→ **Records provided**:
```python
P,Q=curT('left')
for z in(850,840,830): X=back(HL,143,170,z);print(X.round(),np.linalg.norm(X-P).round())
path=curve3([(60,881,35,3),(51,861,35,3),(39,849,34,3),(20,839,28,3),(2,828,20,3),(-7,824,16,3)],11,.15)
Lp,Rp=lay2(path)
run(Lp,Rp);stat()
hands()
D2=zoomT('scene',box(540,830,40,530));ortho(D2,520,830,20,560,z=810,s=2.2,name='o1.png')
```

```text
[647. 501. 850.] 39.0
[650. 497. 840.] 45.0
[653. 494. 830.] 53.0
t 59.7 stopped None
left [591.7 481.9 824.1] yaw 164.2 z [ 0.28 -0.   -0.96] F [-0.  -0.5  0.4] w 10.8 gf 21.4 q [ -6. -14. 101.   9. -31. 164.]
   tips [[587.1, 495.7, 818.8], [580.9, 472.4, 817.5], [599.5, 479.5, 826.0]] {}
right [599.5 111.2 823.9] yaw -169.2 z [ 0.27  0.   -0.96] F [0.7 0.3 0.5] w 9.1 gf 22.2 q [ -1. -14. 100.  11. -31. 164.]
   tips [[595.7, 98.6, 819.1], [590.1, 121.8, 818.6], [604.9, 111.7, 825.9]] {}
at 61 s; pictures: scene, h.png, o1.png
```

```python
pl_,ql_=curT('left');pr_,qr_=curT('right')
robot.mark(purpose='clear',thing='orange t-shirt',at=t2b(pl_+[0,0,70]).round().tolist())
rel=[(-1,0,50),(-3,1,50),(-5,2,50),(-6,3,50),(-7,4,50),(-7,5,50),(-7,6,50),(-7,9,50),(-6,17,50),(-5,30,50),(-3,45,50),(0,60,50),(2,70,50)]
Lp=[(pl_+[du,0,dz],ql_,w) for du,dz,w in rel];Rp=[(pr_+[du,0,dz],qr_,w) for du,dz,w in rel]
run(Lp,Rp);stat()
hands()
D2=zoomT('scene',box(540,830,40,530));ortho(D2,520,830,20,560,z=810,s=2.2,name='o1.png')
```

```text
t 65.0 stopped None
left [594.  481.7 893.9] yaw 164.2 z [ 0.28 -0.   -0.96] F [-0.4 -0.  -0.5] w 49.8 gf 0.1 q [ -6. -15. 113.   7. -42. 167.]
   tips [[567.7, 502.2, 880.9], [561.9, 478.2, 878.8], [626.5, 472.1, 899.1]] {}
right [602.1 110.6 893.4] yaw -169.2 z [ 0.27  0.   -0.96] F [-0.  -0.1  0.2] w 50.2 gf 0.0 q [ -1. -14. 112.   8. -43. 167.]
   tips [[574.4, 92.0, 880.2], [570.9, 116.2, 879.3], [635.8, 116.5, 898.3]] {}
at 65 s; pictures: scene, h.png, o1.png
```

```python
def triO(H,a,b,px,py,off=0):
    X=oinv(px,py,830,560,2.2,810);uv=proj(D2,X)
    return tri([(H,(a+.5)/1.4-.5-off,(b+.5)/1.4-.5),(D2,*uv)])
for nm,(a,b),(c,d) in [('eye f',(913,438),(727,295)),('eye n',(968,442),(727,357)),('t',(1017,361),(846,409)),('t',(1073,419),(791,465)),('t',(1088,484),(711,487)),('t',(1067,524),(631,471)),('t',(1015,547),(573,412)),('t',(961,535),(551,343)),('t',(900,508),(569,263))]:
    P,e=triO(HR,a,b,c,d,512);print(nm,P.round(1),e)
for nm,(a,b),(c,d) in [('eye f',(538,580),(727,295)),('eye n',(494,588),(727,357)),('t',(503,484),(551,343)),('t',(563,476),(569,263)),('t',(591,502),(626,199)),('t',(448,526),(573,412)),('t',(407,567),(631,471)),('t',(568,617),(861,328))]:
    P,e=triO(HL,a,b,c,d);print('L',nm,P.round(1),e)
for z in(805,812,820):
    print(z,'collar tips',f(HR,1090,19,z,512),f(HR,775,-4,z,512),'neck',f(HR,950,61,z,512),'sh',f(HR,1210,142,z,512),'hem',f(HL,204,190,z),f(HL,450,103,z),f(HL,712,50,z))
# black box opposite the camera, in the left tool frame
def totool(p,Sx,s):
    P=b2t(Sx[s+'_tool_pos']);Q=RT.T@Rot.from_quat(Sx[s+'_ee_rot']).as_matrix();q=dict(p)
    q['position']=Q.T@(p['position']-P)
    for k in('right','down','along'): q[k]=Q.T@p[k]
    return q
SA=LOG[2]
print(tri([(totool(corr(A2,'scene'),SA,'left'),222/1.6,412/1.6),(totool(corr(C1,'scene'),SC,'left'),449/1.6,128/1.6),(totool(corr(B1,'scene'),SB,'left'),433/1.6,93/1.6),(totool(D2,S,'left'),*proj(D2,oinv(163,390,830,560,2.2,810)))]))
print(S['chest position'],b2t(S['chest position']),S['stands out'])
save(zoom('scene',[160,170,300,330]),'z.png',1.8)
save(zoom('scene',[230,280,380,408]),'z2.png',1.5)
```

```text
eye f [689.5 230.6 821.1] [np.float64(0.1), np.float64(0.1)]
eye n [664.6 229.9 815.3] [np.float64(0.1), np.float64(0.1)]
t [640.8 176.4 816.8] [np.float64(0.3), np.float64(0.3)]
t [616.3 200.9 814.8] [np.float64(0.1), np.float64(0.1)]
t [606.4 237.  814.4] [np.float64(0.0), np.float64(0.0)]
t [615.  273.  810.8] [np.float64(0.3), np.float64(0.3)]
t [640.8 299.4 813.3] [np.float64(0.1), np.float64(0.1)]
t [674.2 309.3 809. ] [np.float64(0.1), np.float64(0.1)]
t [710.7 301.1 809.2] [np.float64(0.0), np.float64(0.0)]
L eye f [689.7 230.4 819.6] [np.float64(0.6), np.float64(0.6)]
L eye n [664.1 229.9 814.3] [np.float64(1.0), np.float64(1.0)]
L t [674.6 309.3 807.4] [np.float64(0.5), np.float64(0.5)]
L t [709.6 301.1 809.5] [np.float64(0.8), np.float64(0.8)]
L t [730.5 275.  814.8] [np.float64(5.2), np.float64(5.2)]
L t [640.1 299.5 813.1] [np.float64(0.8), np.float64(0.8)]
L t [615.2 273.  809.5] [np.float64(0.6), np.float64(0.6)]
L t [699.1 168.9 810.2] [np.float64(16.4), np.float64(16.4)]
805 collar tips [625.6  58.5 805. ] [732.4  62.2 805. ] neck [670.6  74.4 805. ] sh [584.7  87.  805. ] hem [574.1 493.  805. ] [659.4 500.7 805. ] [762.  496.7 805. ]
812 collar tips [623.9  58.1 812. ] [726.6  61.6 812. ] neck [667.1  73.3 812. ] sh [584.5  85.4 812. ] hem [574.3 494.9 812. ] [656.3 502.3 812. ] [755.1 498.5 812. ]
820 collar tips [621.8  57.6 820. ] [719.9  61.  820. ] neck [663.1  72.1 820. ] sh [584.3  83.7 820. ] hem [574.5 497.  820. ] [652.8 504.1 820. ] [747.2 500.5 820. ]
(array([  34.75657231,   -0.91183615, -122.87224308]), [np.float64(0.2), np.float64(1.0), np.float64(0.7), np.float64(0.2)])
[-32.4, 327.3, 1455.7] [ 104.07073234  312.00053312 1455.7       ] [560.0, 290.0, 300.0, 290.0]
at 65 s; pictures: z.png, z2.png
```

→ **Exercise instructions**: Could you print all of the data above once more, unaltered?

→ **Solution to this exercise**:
```python
P,Q=curT('left')
for z in(850,840,830): X=back(HL,143,170,z);print(X.round(),np.linalg.norm(X-P).round())
path=curve3([(60,881,35,3),(51,861,35,3),(39,849,34,3),(20,839,28,3),(2,828,20,3),(-7,824,16,3)],11,.15)
Lp,Rp=lay2(path)
run(Lp,Rp);stat()
hands()
D2=zoomT('scene',box(540,830,40,530));ortho(D2,520,830,20,560,z=810,s=2.2,name='o1.png')
```

```text
[647. 501. 850.] 39.0
[650. 497. 840.] 45.0
[653. 494. 830.] 53.0
t 59.7 stopped None
left [591.7 481.9 824.1] yaw 164.2 z [ 0.28 -0.   -0.96] F [-0.  -0.5  0.4] w 10.8 gf 21.4 q [ -6. -14. 101.   9. -31. 164.]
   tips [[587.1, 495.7, 818.8], [580.9, 472.4, 817.5], [599.5, 479.5, 826.0]] {}
right [599.5 111.2 823.9] yaw -169.2 z [ 0.27  0.   -0.96] F [0.7 0.3 0.5] w 9.1 gf 22.2 q [ -1. -14. 100.  11. -31. 164.]
   tips [[595.7, 98.6, 819.1], [590.1, 121.8, 818.6], [604.9, 111.7, 825.9]] {}
at 61 s; pictures: scene, h.png, o1.png
```

```python
pl_,ql_=curT('left');pr_,qr_=curT('right')
robot.mark(purpose='clear',thing='orange t-shirt',at=t2b(pl_+[0,0,70]).round().tolist())
rel=[(-1,0,50),(-3,1,50),(-5,2,50),(-6,3,50),(-7,4,50),(-7,5,50),(-7,6,50),(-7,9,50),(-6,17,50),(-5,30,50),(-3,45,50),(0,60,50),(2,70,50)]
Lp=[(pl_+[du,0,dz],ql_,w) for du,dz,w in rel];Rp=[(pr_+[du,0,dz],qr_,w) for du,dz,w in rel]
run(Lp,Rp);stat()
hands()
D2=zoomT('scene',box(540,830,40,530));ortho(D2,520,830,20,560,z=810,s=2.2,name='o1.png')
```

```text
t 65.0 stopped None
left [594.  481.7 893.9] yaw 164.2 z [ 0.28 -0.   -0.96] F [-0.4 -0.  -0.5] w 49.8 gf 0.1 q [ -6. -15. 113.   7. -42. 167.]
   tips [[567.7, 502.2, 880.9], [561.9, 478.2, 878.8], [626.5, 472.1, 899.1]] {}
right [602.1 110.6 893.4] yaw -169.2 z [ 0.27  0.   -0.96] F [-0.  -0.1  0.2] w 50.2 gf 0.0 q [ -1. -14. 112.   8. -43. 167.]
   tips [[574.4, 92.0, 880.2], [570.9, 116.2, 879.3], [635.8, 116.5, 898.3]] {}
at 65 s; pictures: scene, h.png, o1.png
```

```python
def triO(H,a,b,px,py,off=0):
    X=oinv(px,py,830,560,2.2,810);uv=proj(D2,X)
    return tri([(H,(a+.5)/1.4-.5-off,(b+.5)/1.4-.5),(D2,*uv)])
for nm,(a,b),(c,d) in [('eye f',(913,438),(727,295)),('eye n',(968,442),(727,357)),('t',(1017,361),(846,409)),('t',(1073,419),(791,465)),('t',(1088,484),(711,487)),('t',(1067,524),(631,471)),('t',(1015,547),(573,412)),('t',(961,535),(551,343)),('t',(900,508),(569,263))]:
    P,e=triO(HR,a,b,c,d,512);print(nm,P.round(1),e)
for nm,(a,b),(c,d) in [('eye f',(538,580),(727,295)),('eye n',(494,588),(727,357)),('t',(503,484),(551,343)),('t',(563,476),(569,263)),('t',(591,502),(626,199)),('t',(448,526),(573,412)),('t',(407,567),(631,471)),('t',(568,617),(861,328))]:
    P,e=triO(HL,a,b,c,d);print('L',nm,P.round(1),e)
for z in(805,812,820):
    print(z,'collar tips',f(HR,1090,19,z,512),f(HR,775,-4,z,512),'neck',f(HR,950,61,z,512),'sh',f(HR,1210,142,z,512),'hem',f(HL,204,190,z),f(HL,450,103,z),f(HL,712,50,z))
# black box opposite the camera, in the left tool frame
def totool(p,Sx,s):
    P=b2t(Sx[s+'_tool_pos']);Q=RT.T@Rot.from_quat(Sx[s+'_ee_rot']).as_matrix();q=dict(p)
    q['position']=Q.T@(p['position']-P)
    for k in('right','down','along'): q[k]=Q.T@p[k]
    return q
SA=LOG[2]
print(tri([(totool(corr(A2,'scene'),SA,'left'),222/1.6,412/1.6),(totool(corr(C1,'scene'),SC,'left'),449/1.6,128/1.6),(totool(corr(B1,'scene'),SB,'left'),433/1.6,93/1.6),(totool(D2,S,'left'),*proj(D2,oinv(163,390,830,560,2.2,810)))]))
print(S['chest position'],b2t(S['chest position']),S['stands out'])
save(zoom('scene',[160,170,300,330]),'z.png',1.8)
save(zoom('scene',[230,280,380,408]),'z2.png',1.5)
```

```text
eye f [689.5 230.6 821.1] [np.float64(0.1), np.float64(0.1)]
eye n [664.6 229.9 815.3] [np.float64(0.1), np.float64(0.1)]
t [640.8 176.4 816.8] [np.float64(0.3), np.float64(0.3)]
t [616.3 200.9 814.8] [np.float64(0.1), np.float64(0.1)]
t [606.4 237.  814.4] [np.float64(0.0), np.float64(0.0)]
t [615.  273.  810.8] [np.float64(0.3), np.float64(0.3)]
t [640.8 299.4 813.3] [np.float64(0.1), np.float64(0.1)]
t [674.2 309.3 809. ] [np.float64(0.1), np.float64(0.1)]
t [710.7 301.1 809.2] [np.float64(0.0), np.float64(0.0)]
L eye f [689.7 230.4 819.6] [np.float64(0.6), np.float64(0.6)]
L eye n [664.1 229.9 814.3] [np.float64(1.0), np.float64(1.0)]
L t [674.6 309.3 807.4] [np.float64(0.5), np.float64(0.5)]
L t [709.6 301.1 809.5] [np.float64(0.8), np.float64(0.8)]
L t [730.5 275.  814.8] [np.float64(5.2), np.float64(5.2)]
L t [640.1 299.5 813.1] [np.float64(0.8), np.float64(0.8)]
L t [615.2 273.  809.5] [np.float64(0.6), np.float64(0.6)]
L t [699.1 168.9 810.2] [np.float64(16.4), np.float64(16.4)]
805 collar tips [625.6  58.5 805. ] [732.4  62.2 805. ] neck [670.6  74.4 805. ] sh [584.7  87.  805. ] hem [574.1 493.  805. ] [659.4 500.7 805. ] [762.  496.7 805. ]
812 collar tips [623.9  58.1 812. ] [726.6  61.6 812. ] neck [667.1  73.3 812. ] sh [584.5  85.4 812. ] hem [574.3 494.9 812. ] [656.3 502.3 812. ] [755.1 498.5 812. ]
820 collar tips [621.8  57.6 820. ] [719.9  61.  820. ] neck [663.1  72.1 820. ] sh [584.3  83.7 820. ] hem [574.5 497.  820. ] [652.8 504.1 820. ] [747.2 500.5 820. ]
(array([  34.75657231,   -0.91183615, -122.87224308]), [np.float64(0.2), np.float64(1.0), np.float64(0.7), np.float64(0.2)])
[-32.4, 327.3, 1455.7] [ 104.07073234  312.00053312 1455.7       ] [560.0, 290.0, 300.0, 290.0]
at 65 s; pictures: z.png, z2.png
```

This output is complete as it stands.